Indonesia menjadi salah satu negara dengan kasus kusta terbanyak ketiga setelah Brazil dan India.1 Kusta dikategorikan sebagai penyakit menular, namun penularan kusta belum diketahui secara pasti.

Para ilmuwan berpikir bahwa penularan mungkin terjadi ketika seseorang dengan penyakit kusta batuk atau bersin, dan orang yang sehat menghirup tetesan yang mengandung bakteri.

Diperlukan kontak yang lama dan dekat dengan seseorang dengan kusta yang tidak diobati selama berbulan-bulan untuk tertular penyakit ini.

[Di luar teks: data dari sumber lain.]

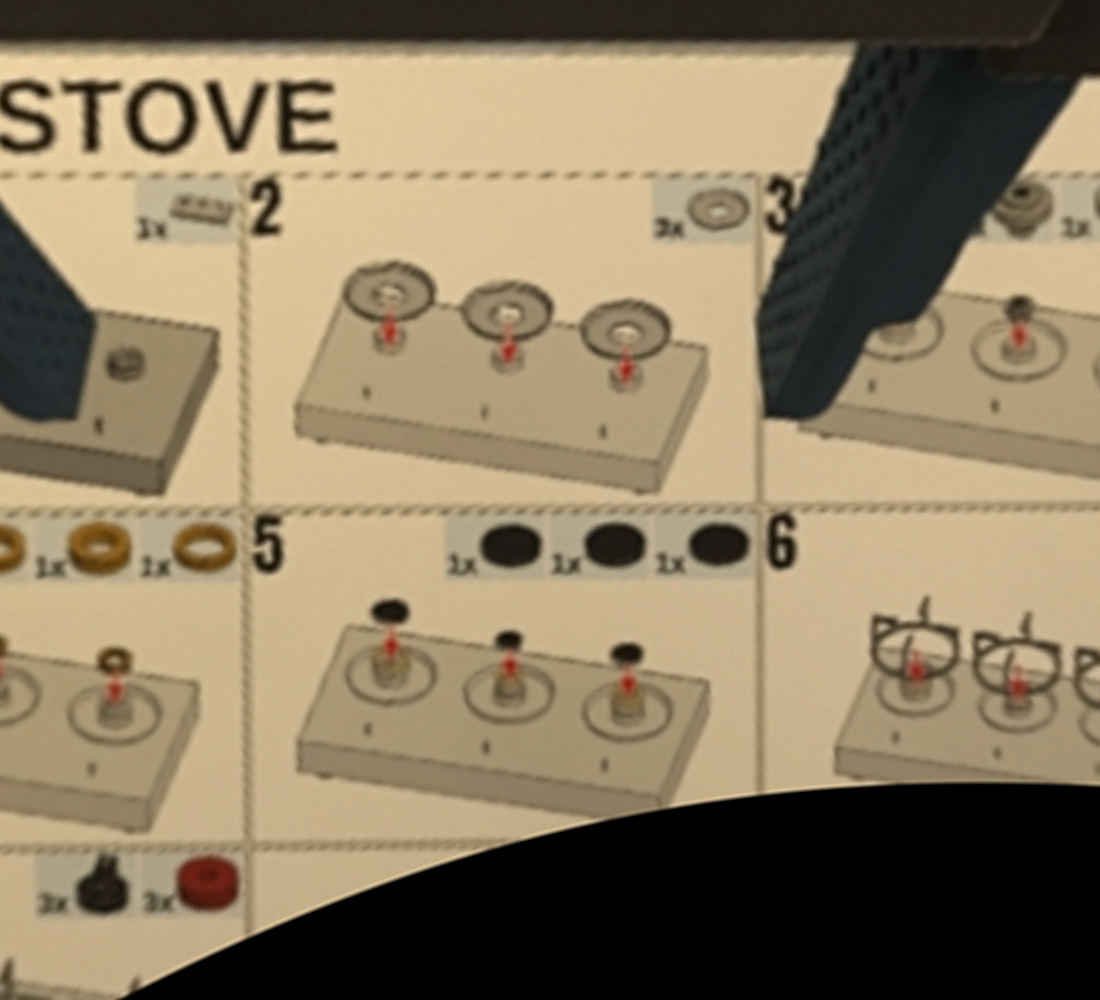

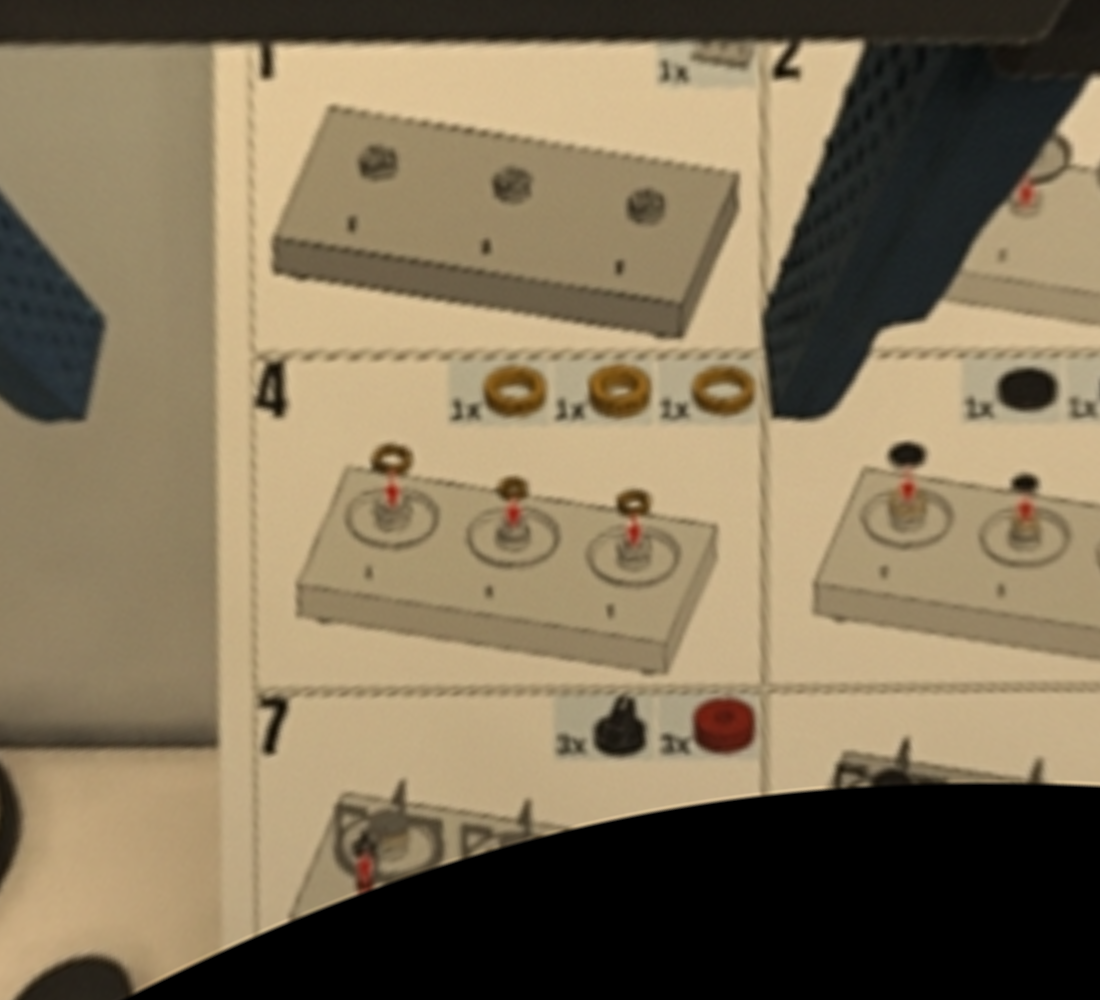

Anda tidak dapat tertular kusta dari berjabat tangan, atau berpelukan, atau duduk bersebelahan di dalam bus, atau duduk bersama saat makan.

Penyakit kusta menyerang kulit, saraf tepi, dan organ tubuh lainnya kecuali susunan saraf pusat. Salah satu gejala yang paling umum dari penderita kusta adalah bercak kulit berwarna putih atau kemerahan yang mati rasa.

Apabila Anda menemukan gejala seperti ini, ada baiknya Anda segera berobat ke fasilitas kesehatan terdekat.

BACA JUGA :  Pemerintah Kota Bogor Targetkan Raih Predikat Utama KLA 2024

Tenaga kesehatan profesional dapat mendiagnosis kusta dan memulai pengobatan serta penanganan yang tepat untuk individu yang terkena.

Kusta dapat diobati, dan perawatan yang diberikan pada tahap awal dapat mencegah terjadinya kecacatan.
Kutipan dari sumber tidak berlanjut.